While Democratic gubernatorial nominees have become managerial, there remains lots of room for the “go-along-to-get-along” style in the Legislature. The recent scandal over pay-for-play patronage in the Probation Department is one example. Three criminally charged members in one term of the Senate and three consecutive indicted House speakers have provided ample ammunition to critics of Beacon Hill.
Republican gubernatorial aspirants prospered for 16 years by providing a managerial alternative to Democratic shenanigans. Bill Weld offered a patrician tolerance on social issues, and managerial probity on fiscal matters. As the descendant of Yankee aristocracy, he even provided a link to the Puritans. Mitt Romney won office by railing against the “gang of three”—the House speaker, Senate president, and governor—who would lord over an overtaxed citizenry if Democrat Shannon O’Brien should prevail. Romney’s resume as a successful businessman and savior of the Salt Lake City Olympic Games was catnip to managers who saw him as just the man to purge patronage and uphold bureaucratic efficiency.
One advantage Republicans have is the widespread appeal of lower taxes. “I trust you to spend your money more wisely than the government” is a popular appeal, and Charlie Baker takes full advantage. Like Romney, Baker can claim a strong managerial background with his success in turning around Harvard Pilgrim Health Care. Baker’s censures of Patrick are not so much opposed to social welfare programs as to bad management. For example, when Patrick recently announced up to $800 million in potential budget cuts, the Boston Globe’s characterization of Baker’s critique was that what is needed is “a prudent budget that would better protect the most vulnerable.”

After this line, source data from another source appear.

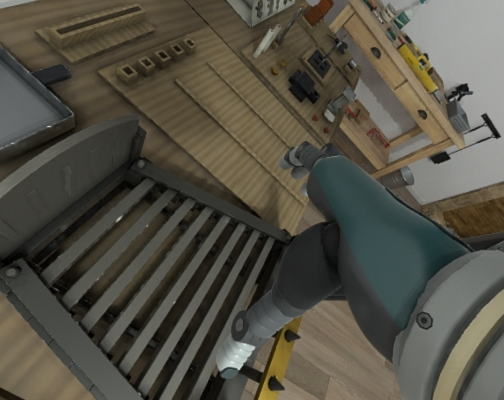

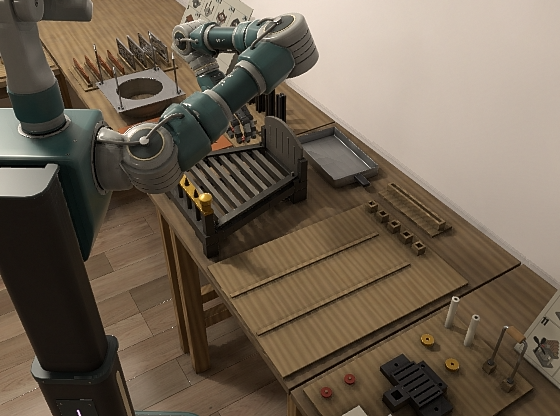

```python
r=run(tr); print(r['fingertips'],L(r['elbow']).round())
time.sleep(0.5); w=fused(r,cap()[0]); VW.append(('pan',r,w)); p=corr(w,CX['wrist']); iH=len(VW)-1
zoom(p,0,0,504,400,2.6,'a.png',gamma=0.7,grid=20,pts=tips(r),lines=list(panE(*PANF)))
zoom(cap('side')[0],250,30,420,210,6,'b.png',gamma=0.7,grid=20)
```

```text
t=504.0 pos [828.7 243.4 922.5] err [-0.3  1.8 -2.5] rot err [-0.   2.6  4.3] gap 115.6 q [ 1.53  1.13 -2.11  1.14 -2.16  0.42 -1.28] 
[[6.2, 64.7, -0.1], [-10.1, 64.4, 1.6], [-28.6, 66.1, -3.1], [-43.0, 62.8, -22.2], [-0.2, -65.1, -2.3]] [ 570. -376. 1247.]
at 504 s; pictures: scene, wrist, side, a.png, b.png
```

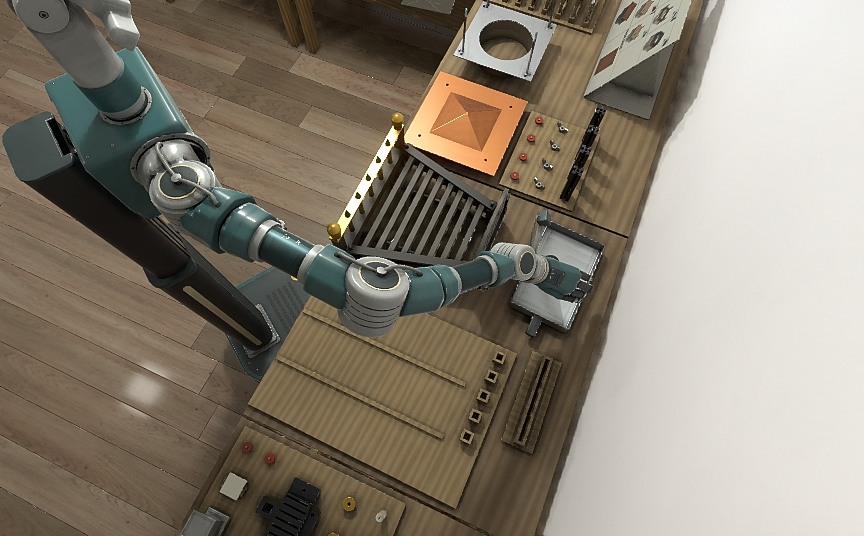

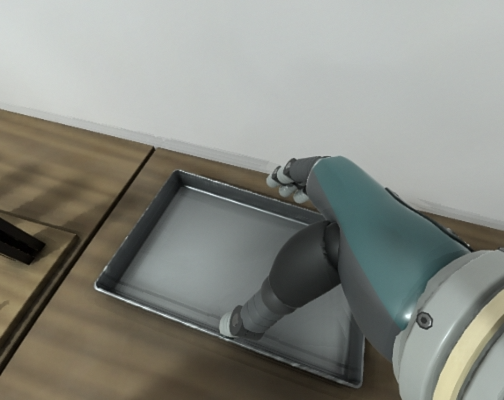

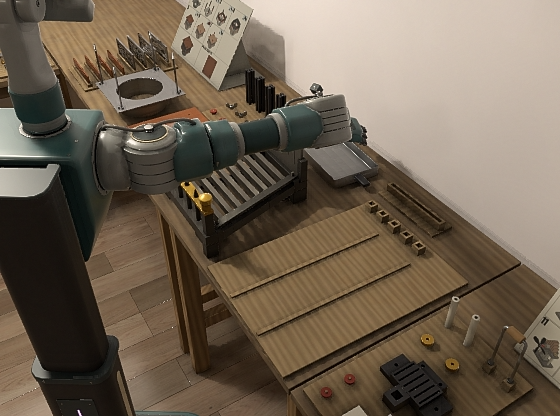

Yet Cahill has strengths with workers and yeomen. His heritage and tack to the right give him a leg up with white, ethnic Catholics estranged from the Democratic Party. There are still a lot of voters in this state who like the idea of a pol that can get their kid a summer job, and Cahill might be their answer. Tea Party yeomen wearing T-shirts that say “Let me keep my wealth—redistribute my work ethic” are a likely target. According to a Rasmussen poll released in late June, 15 percent of Massachusetts voters consider themselves to be part of the Tea Party movement.
Scott Brown found a ready fandom on conservative talk radio and even sports talk radio. Years ago, when Celtics coach Rick Pitino was undergoing bitter disparagement from callers to sports radio shows, he lashed back, dubbing them “the fellowship of the miserable.” Unhappy they may be, but also politically potent. Brown won rebellious working class voters—another positive for Cahill.So here’s what voters have to choose from: a communitarian alert to managers’ concerns (Patrick); a manager who concedes a role for government action (Baker); and an independent who criticizes government for doing too much, with workers and yeomen in his sights (Cahill). The winner of this year’s race for governor will be the candidate who builds a winning coalition from Litt’s political cultures.
Maurice Cunningham is an associate professor of political science at the University of Massachusetts Boston.